A federal report from actuaries at the Centers for Medicare and Medicaid Services documented trends that are likely to further fuel the battle between Republicans and Democrats over how to slow health-care spending growth that has already put the U.S. far ahead of most comparable wealthy countries.
Overall, national health-care spending rose to $3.65 trillion in 2018, up 4.6% from 2017. The U.S. spent $11,172 per person, and national health-care spending accounted for 17.7% of the economy last year, compared with 17.9% in 2017.
The data indicate some notable shifts related to changes in insurance coverage, the price of drugs and legislative actions.
Retail prescription drug prices declined by 1% in 2018, the first drop since 1973. The decrease reflects a decline in generic drug prices and relatively slow growth in prices for brand-name drugs, officials said. President Trump has angered Democrats by taking credit for prescription-drug prices he says are falling, and the data may fuel further scrutiny over the effectiveness of administrative policies to spur greater use of generics.
The number of people without insurance rose by 1 million in 2018 for the second consecutive year, with 30.7 million individuals uninsured. Democrats have criticized Mr. Trump for his efforts—including ending billions of dollars in payments to insurers and expanding health plans that are cheaper but don’t provide the health law’s consumer protections—to roll back the 2010 Obama-era health law that expanded coverage to an estimated 20 million people.
While the overall acceleration in national health-care spending wasn’t that large relative to other years, an Affordable Care Act tax accounts for most of the increase, according to the report. The tax, an annual fee on all health insurers, is among several imposed under the law to cover its estimated 10-year cost of more than $1 trillion.

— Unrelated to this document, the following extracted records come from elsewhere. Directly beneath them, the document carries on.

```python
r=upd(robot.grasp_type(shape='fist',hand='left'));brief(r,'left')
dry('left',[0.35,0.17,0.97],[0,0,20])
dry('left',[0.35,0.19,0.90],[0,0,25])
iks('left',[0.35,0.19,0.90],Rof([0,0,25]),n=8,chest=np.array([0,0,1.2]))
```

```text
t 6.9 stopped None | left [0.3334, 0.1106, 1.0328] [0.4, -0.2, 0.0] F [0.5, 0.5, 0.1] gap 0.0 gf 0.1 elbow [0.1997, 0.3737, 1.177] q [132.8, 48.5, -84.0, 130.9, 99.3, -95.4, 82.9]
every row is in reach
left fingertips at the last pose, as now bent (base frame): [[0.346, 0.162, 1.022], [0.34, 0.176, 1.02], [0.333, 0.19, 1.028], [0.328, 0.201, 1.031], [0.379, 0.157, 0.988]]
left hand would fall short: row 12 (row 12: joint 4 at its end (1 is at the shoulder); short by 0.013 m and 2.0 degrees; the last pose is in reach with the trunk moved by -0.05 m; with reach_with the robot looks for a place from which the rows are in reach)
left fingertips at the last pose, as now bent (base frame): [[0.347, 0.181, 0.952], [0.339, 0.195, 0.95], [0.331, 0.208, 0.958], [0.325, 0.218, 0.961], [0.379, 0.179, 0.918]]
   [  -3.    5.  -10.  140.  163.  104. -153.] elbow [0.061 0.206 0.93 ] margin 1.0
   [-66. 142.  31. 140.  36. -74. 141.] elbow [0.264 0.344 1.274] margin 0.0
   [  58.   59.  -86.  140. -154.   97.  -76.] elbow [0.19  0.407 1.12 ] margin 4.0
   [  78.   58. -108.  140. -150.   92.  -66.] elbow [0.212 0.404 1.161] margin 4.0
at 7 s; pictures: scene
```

The tax has been controversial, with consumer and industry groups saying it will raise premiums and hurt consumers. Congress suspended the tax in 2017 and 2019. It is slated to kick in again in 2020.

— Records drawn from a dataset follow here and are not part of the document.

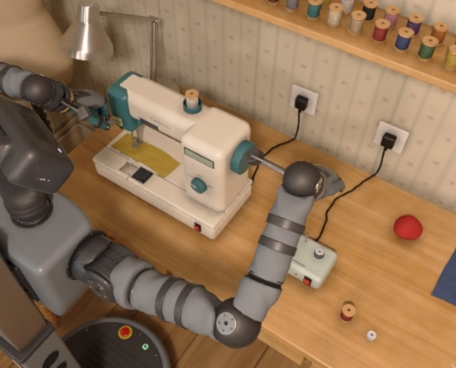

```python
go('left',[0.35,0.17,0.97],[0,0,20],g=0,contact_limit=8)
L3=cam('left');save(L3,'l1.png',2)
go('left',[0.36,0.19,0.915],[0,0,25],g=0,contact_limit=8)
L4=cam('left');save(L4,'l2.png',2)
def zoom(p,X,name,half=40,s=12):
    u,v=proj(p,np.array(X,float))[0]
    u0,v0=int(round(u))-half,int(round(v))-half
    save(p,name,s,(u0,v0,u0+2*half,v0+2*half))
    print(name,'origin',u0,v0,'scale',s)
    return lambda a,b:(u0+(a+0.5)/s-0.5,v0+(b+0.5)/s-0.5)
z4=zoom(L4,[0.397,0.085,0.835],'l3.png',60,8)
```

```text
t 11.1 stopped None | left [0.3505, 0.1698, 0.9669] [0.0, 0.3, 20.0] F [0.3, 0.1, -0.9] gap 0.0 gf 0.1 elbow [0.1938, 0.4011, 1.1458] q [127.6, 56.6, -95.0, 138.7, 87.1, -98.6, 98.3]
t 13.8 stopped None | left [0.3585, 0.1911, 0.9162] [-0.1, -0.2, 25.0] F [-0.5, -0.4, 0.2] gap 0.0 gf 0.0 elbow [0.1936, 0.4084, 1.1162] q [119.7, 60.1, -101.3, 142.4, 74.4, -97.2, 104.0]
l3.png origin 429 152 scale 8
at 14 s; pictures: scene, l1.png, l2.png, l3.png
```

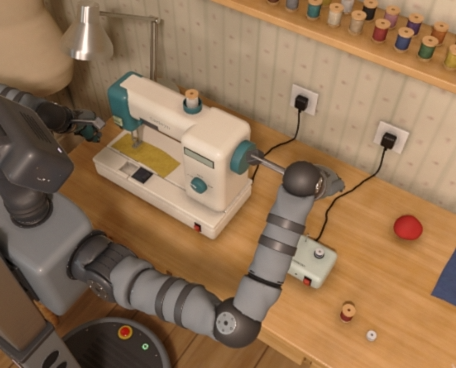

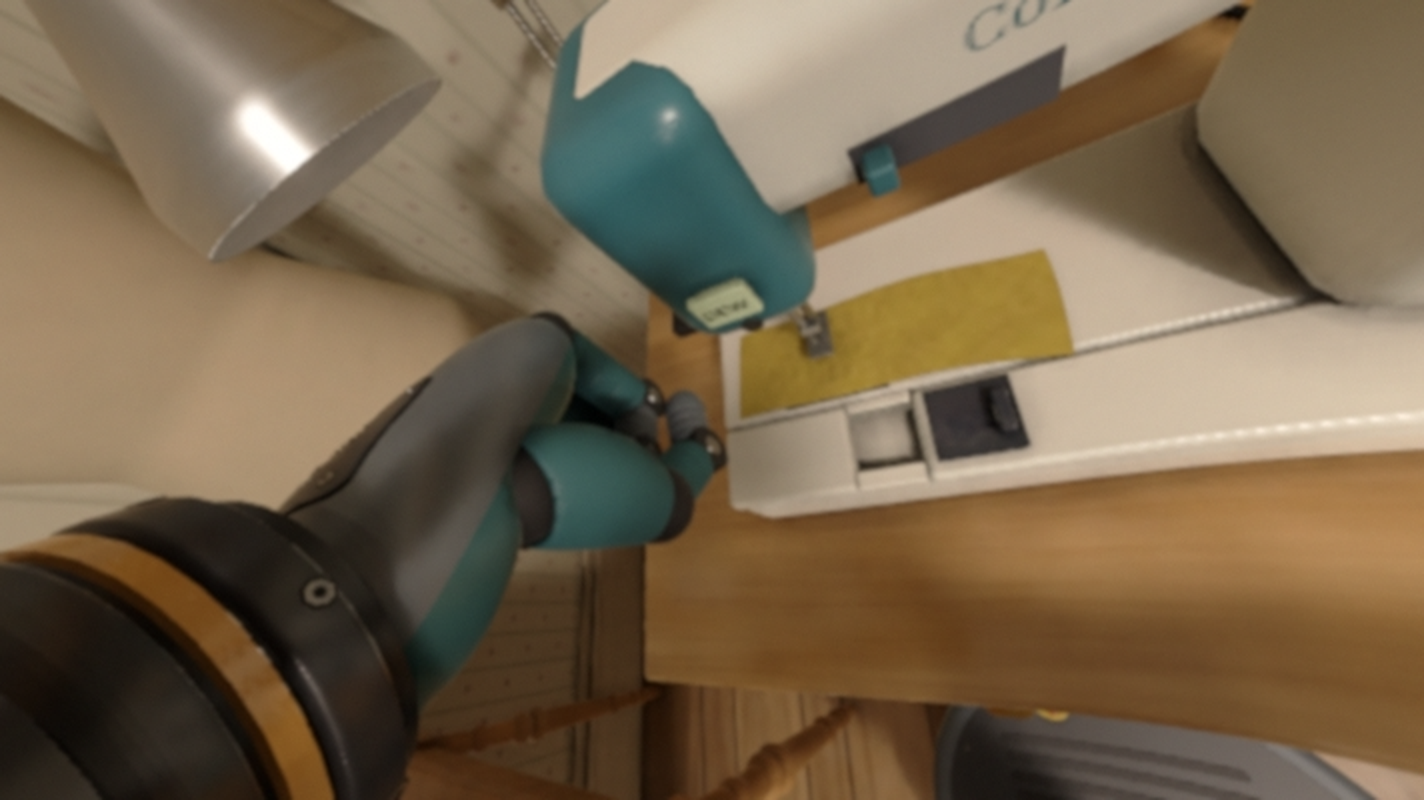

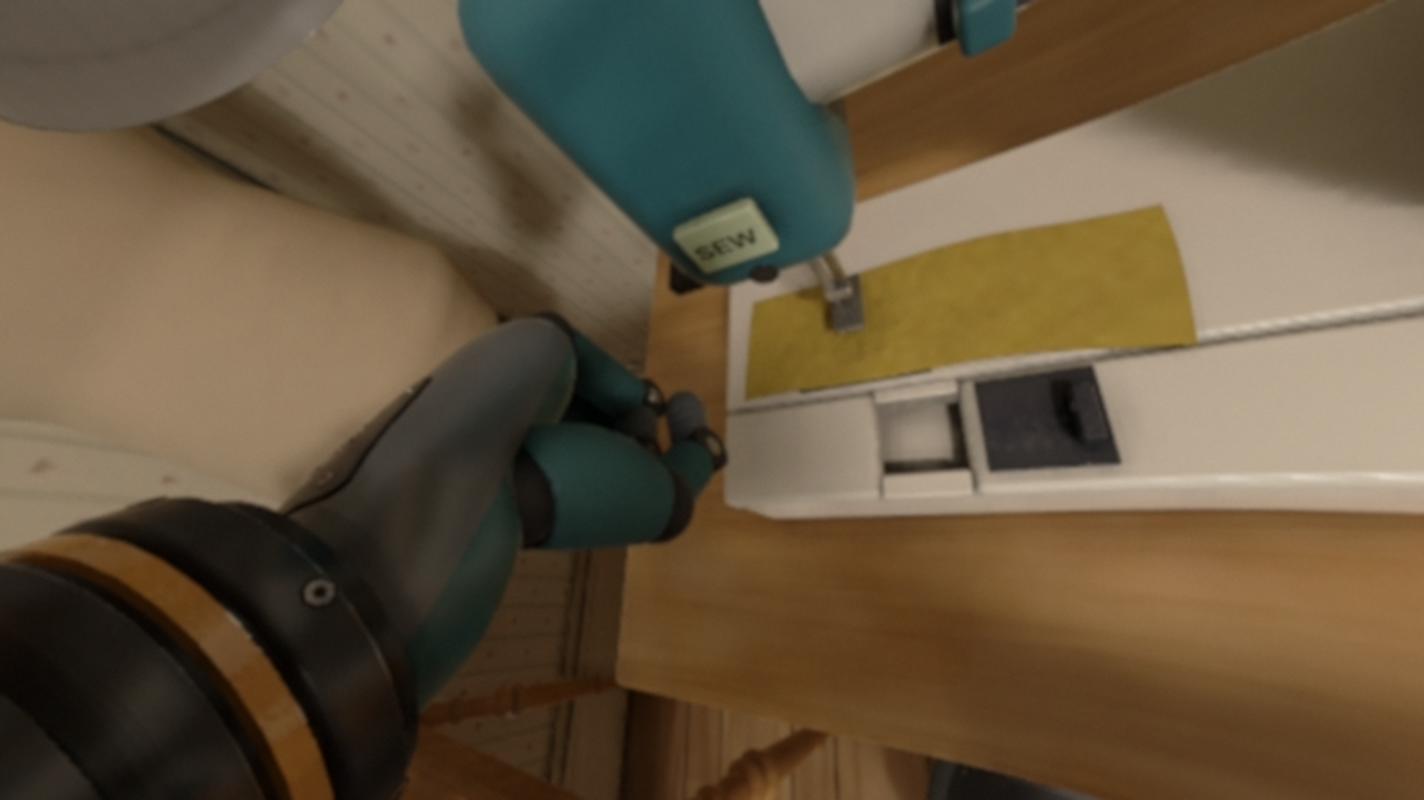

Federal officials on Thursday linked the tax to a rise in the net cost of private insurance, which includes factors such as insurers’ costs for premium taxes and bills. The cost grew 15.3% last year to $164 billion, its fastest rate of increase in 15 years.
Officials said the growth in the net cost of insurance was also behind some of the growth in spending on Medicaid, a federal-state program for low-income and disabled people. Overall spending on the program increased 3% to about $598 billion in 2018.

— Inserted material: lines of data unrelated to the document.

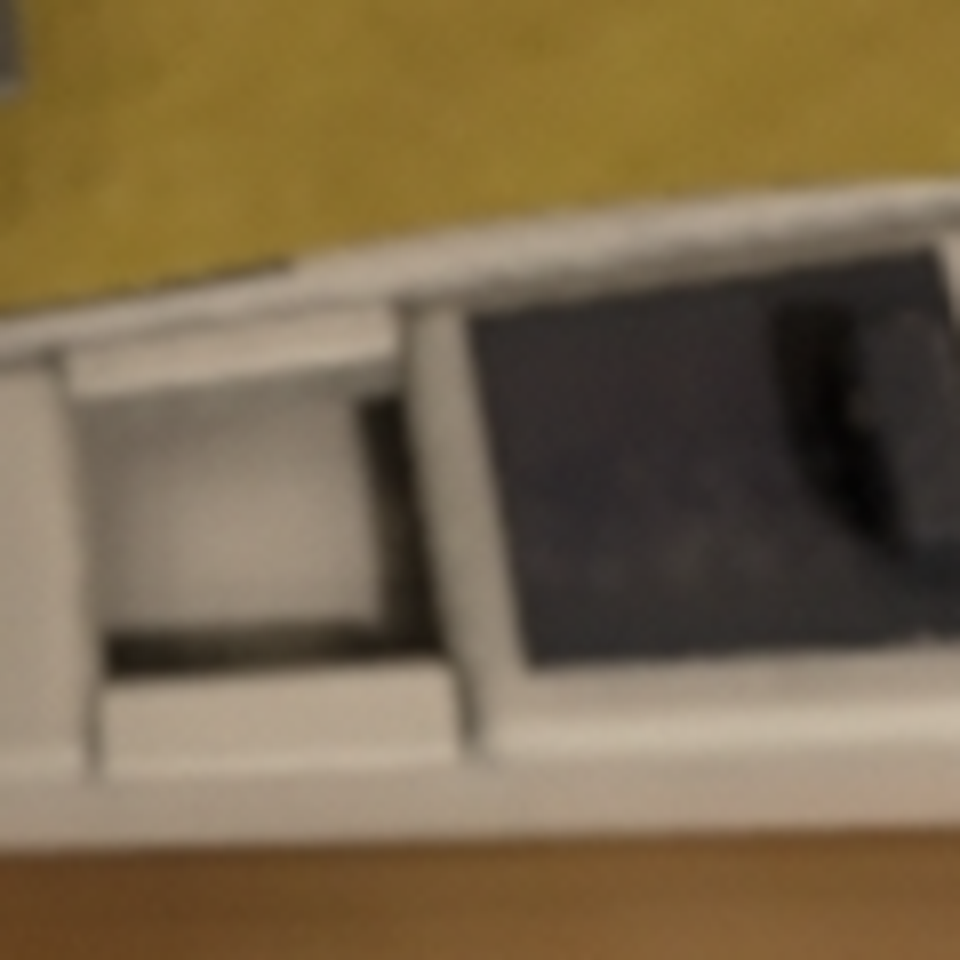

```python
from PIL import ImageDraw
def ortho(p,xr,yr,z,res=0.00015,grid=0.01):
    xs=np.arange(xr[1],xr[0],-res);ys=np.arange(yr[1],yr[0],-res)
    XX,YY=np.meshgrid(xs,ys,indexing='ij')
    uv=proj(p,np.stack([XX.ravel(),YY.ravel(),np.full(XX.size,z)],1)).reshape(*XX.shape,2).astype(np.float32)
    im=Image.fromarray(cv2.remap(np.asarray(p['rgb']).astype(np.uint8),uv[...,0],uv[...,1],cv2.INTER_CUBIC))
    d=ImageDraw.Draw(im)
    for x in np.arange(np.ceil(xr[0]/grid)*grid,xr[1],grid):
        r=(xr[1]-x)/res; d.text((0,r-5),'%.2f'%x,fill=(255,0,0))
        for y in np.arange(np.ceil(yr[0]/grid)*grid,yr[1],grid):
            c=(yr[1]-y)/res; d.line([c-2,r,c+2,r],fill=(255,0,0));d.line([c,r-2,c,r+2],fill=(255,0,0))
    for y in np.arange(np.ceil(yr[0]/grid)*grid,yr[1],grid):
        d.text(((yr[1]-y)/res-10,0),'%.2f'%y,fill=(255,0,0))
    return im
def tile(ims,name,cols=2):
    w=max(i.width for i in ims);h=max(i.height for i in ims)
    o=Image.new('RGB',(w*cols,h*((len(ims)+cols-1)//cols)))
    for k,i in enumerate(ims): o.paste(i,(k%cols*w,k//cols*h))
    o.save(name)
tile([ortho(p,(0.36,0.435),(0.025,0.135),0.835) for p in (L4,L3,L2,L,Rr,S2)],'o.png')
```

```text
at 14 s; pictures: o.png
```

The impact of the tax in 2018, when it was in effect, could provide a glimpse at its implications for future years and galvanize its opponents. A coalition of industry and consumer groups are lobbying for a two-year delay. The levy, known as the “HIT tax,” is expected to generate $15.5 billion in 2020, according to the Internal Revenue Service.
Officials also said the tax played a role in a 6.7% increase in spending last year on per-enrollee private health insurance—the amount spent per person on health coverage, including premiums paid to managed care, self-insured health plans and others—which is the highest growth rate since 7.5% in 2004.
“It was responsible for a significant portion of the rise we saw,” said Micah Hartman, the report’s lead author.
The national spending data provides a window into the areas of the industry that are driving increases as well as the factors behind that rise.
On average, wealthy European countries spend about half as much per person on health care than the U.S. does, according to the Kaiser Family Foundation. In 2016, the U.S. had the lowest life expectancy of 12 comparable countries despite the higher spending.
Health-care spending is expected to accelerate as baby boomers age and as prices for medical services grow. Health care’s share of the economy is projected to climb to 19.4% by 2027 from 17.9% in 2017, according to a federal report from February.
The rise in federal health-care spending is evident now. Last year, growth in Medicare spending rose 6.4% compared with 4.2% in 2017, reaching $750.2 billion. Enrollment in the federal health program for seniors and the disabled was largely unchanged.
One factor driving spending increases is medical prices, such as the cost of procedures. The 2.1% growth in medical prices last year, which was largely caused by inflation, was the most rapid since 2011.
Personal health-care spending grew at the same rate in 2018 as in 2017, as slower growth in the use of services was offset by faster growth in prices. Last year, the increase in U.S. per capita spending rose to 4%, up from 3.5% in 2017, in large part because of rising growth in medical prices, officials said.
In addition, retail prescription drug spending rose 2.5% last year, up from 1.4% in 2017, as spending on new cancer and autoimmune drugs was offset by a decline in price growth and more use of generic drugs.